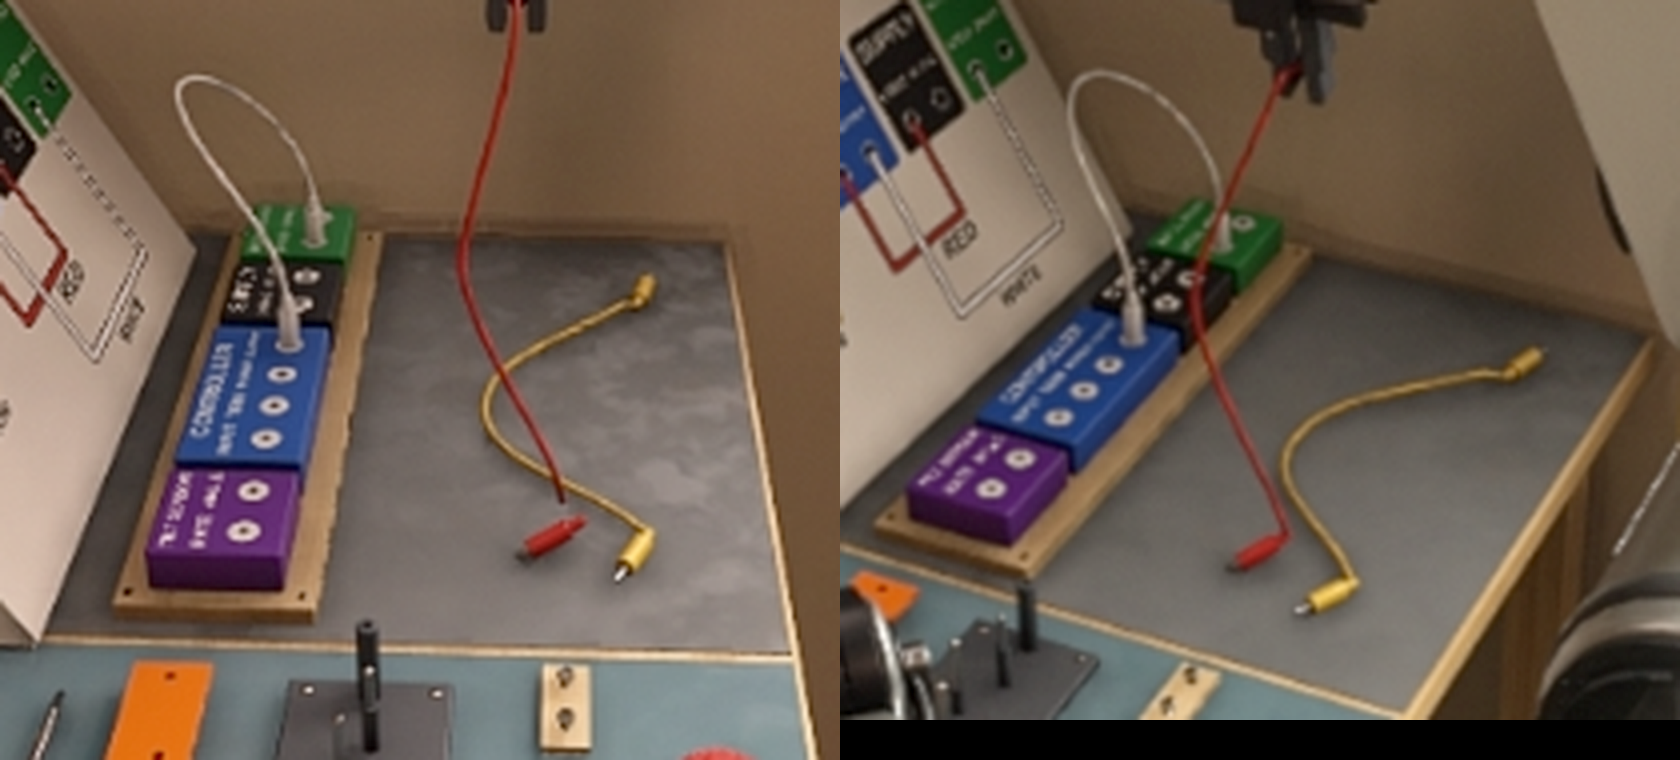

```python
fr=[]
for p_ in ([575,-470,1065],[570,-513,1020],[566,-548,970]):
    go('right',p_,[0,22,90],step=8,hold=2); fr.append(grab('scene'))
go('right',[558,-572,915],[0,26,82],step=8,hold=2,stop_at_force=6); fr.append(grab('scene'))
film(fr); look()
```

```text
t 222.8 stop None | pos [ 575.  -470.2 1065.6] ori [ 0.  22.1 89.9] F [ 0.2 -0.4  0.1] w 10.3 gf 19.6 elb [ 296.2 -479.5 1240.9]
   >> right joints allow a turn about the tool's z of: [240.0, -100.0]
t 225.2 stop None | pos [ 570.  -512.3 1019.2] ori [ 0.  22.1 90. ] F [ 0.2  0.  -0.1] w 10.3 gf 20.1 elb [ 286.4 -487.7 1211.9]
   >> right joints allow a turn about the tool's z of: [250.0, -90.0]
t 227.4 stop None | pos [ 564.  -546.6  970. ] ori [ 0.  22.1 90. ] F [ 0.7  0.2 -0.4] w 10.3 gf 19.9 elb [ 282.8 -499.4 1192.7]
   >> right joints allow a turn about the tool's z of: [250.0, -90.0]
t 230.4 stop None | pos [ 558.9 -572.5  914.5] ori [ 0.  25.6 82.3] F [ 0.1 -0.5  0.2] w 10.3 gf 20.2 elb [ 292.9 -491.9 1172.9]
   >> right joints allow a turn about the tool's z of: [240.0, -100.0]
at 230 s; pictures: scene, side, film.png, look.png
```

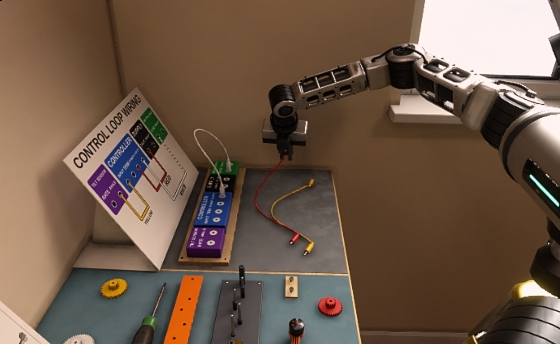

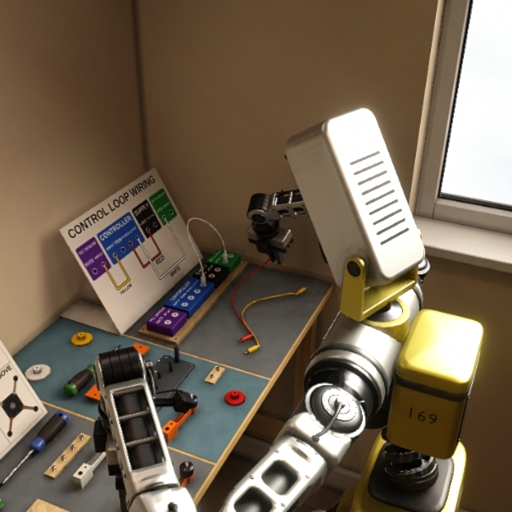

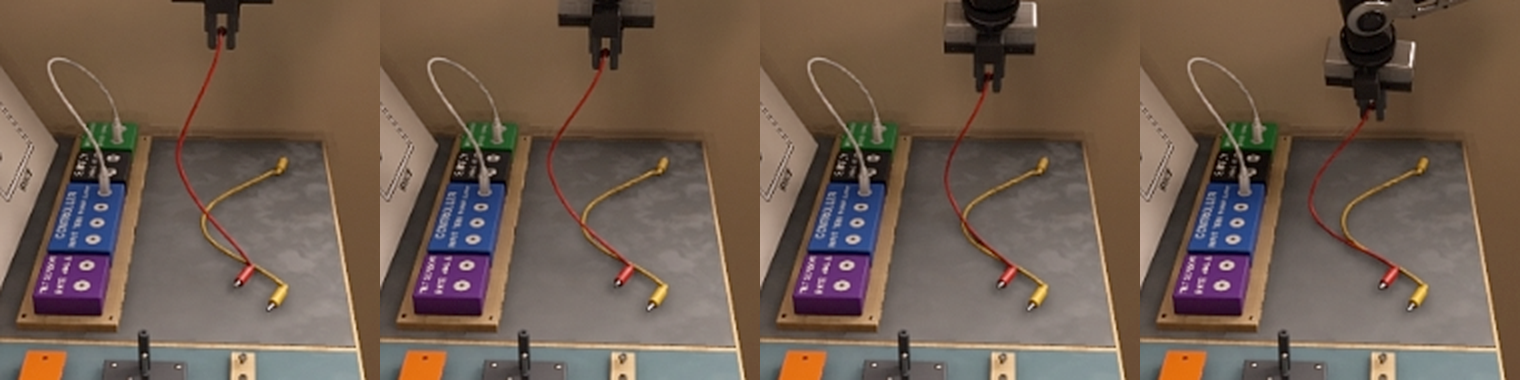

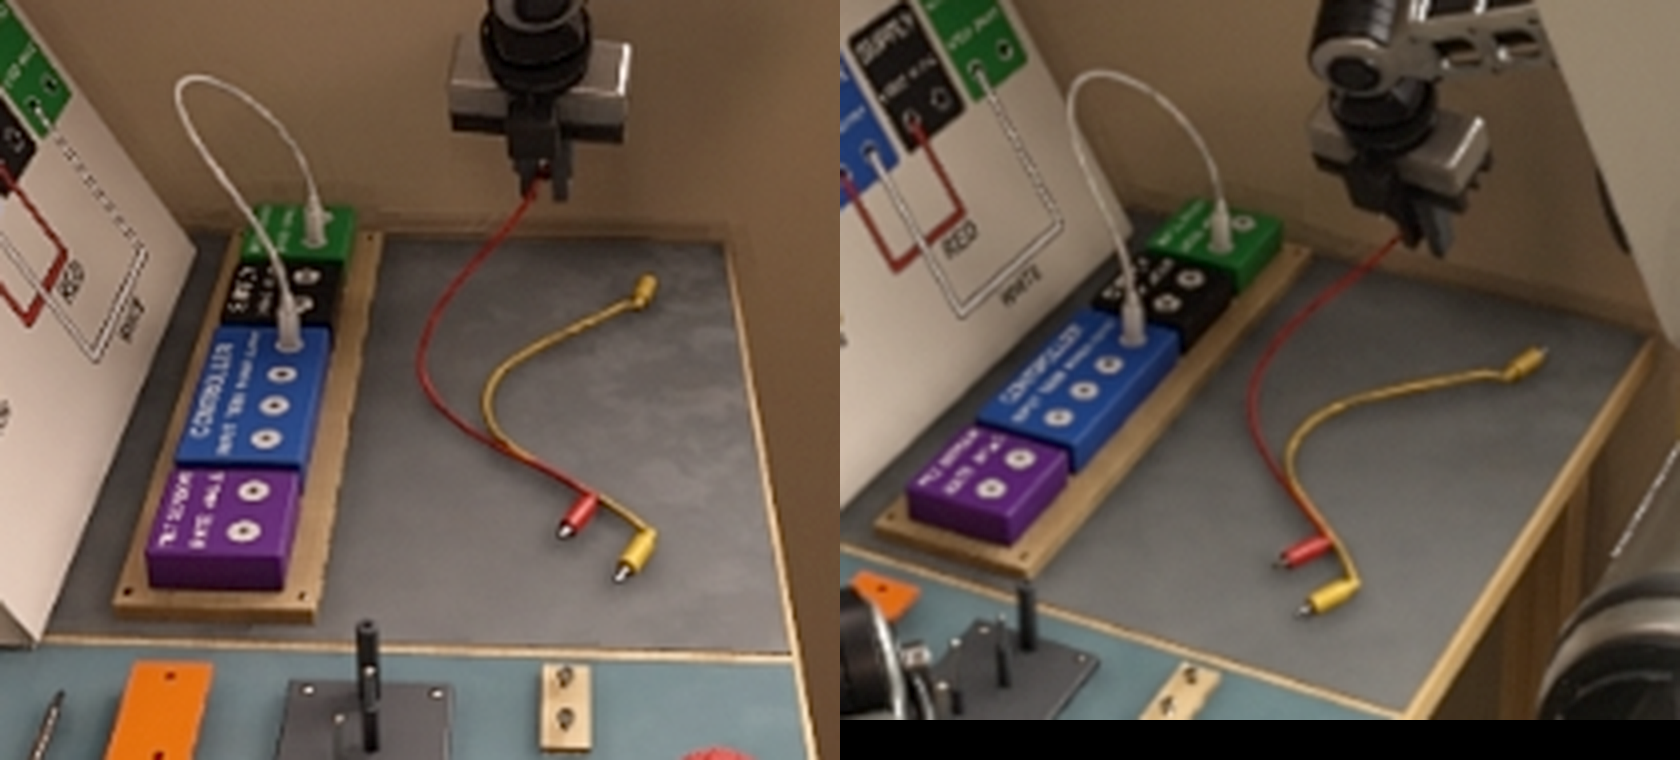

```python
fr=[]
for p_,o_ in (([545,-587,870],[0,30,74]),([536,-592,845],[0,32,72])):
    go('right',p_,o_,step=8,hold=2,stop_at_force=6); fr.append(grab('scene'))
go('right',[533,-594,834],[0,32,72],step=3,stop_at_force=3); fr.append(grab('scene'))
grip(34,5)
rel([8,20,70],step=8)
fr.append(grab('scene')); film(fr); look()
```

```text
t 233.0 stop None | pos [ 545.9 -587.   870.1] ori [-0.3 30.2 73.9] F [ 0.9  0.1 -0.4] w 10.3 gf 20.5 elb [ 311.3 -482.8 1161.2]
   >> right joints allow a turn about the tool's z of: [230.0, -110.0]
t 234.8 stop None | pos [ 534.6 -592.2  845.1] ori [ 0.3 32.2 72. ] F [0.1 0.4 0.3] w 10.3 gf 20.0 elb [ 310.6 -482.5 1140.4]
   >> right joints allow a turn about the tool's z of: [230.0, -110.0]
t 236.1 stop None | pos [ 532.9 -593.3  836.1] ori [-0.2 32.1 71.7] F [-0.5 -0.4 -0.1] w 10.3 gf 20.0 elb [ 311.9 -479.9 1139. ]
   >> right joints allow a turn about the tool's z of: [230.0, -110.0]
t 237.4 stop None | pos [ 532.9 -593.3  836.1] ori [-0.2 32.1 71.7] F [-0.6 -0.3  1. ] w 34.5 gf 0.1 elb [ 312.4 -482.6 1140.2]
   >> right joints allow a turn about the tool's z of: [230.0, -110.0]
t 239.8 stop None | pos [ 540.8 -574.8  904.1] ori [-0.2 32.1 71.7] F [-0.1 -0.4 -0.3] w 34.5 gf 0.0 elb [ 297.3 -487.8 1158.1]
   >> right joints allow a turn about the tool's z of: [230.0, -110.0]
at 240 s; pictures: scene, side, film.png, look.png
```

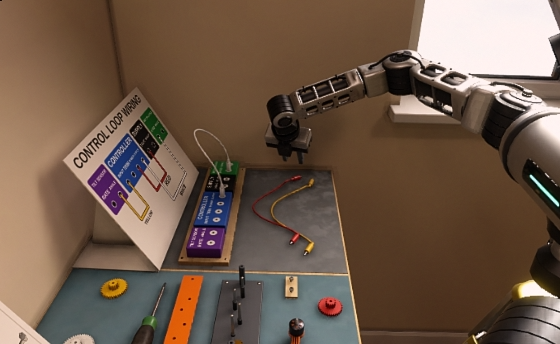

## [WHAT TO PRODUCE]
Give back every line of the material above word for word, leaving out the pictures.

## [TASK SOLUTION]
```python
fr=[]
for p_ in ([575,-470,1065],[570,-513,1020],[566,-548,970]):
    go('right',p_,[0,22,90],step=8,hold=2); fr.append(grab('scene'))
go('right',[558,-572,915],[0,26,82],step=8,hold=2,stop_at_force=6); fr.append(grab('scene'))
film(fr); look()
```

```text
t 222.8 stop None | pos [ 575.  -470.2 1065.6] ori [ 0.  22.1 89.9] F [ 0.2 -0.4  0.1] w 10.3 gf 19.6 elb [ 296.2 -479.5 1240.9]
   >> right joints allow a turn about the tool's z of: [240.0, -100.0]
t 225.2 stop None | pos [ 570.  -512.3 1019.2] ori [ 0.  22.1 90. ] F [ 0.2  0.  -0.1] w 10.3 gf 20.1 elb [ 286.4 -487.7 1211.9]
   >> right joints allow a turn about the tool's z of: [250.0, -90.0]
t 227.4 stop None | pos [ 564.  -546.6  970. ] ori [ 0.  22.1 90. ] F [ 0.7  0.2 -0.4] w 10.3 gf 19.9 elb [ 282.8 -499.4 1192.7]
   >> right joints allow a turn about the tool's z of: [250.0, -90.0]
t 230.4 stop None | pos [ 558.9 -572.5  914.5] ori [ 0.  25.6 82.3] F [ 0.1 -0.5  0.2] w 10.3 gf 20.2 elb [ 292.9 -491.9 1172.9]
   >> right joints allow a turn about the tool's z of: [240.0, -100.0]
at 230 s; pictures: scene, side, film.png, look.png
```





```python
fr=[]
for p_,o_ in (([545,-587,870],[0,30,74]),([536,-592,845],[0,32,72])):
    go('right',p_,o_,step=8,hold=2,stop_at_force=6); fr.append(grab('scene'))
go('right',[533,-594,834],[0,32,72],step=3,stop_at_force=3); fr.append(grab('scene'))
grip(34,5)
rel([8,20,70],step=8)
fr.append(grab('scene')); film(fr); look()
```

```text
t 233.0 stop None | pos [ 545.9 -587.   870.1] ori [-0.3 30.2 73.9] F [ 0.9  0.1 -0.4] w 10.3 gf 20.5 elb [ 311.3 -482.8 1161.2]
   >> right joints allow a turn about the tool's z of: [230.0, -110.0]
t 234.8 stop None | pos [ 534.6 -592.2  845.1] ori [ 0.3 32.2 72. ] F [0.1 0.4 0.3] w 10.3 gf 20.0 elb [ 310.6 -482.5 1140.4]
   >> right joints allow a turn about the tool's z of: [230.0, -110.0]
t 236.1 stop None | pos [ 532.9 -593.3  836.1] ori [-0.2 32.1 71.7] F [-0.5 -0.4 -0.1] w 10.3 gf 20.0 elb [ 311.9 -479.9 1139. ]
   >> right joints allow a turn about the tool's z of: [230.0, -110.0]
t 237.4 stop None | pos [ 532.9 -593.3  836.1] ori [-0.2 32.1 71.7] F [-0.6 -0.3  1. ] w 34.5 gf 0.1 elb [ 312.4 -482.6 1140.2]
   >> right joints allow a turn about the tool's z of: [230.0, -110.0]
t 239.8 stop None | pos [ 540.8 -574.8  904.1] ori [-0.2 32.1 71.7] F [-0.1 -0.4 -0.3] w 34.5 gf 0.0 elb [ 297.3 -487.8 1158.1]
   >> right joints allow a turn about the tool's z of: [230.0, -110.0]
at 240 s; pictures: scene, side, film.png, look.png
```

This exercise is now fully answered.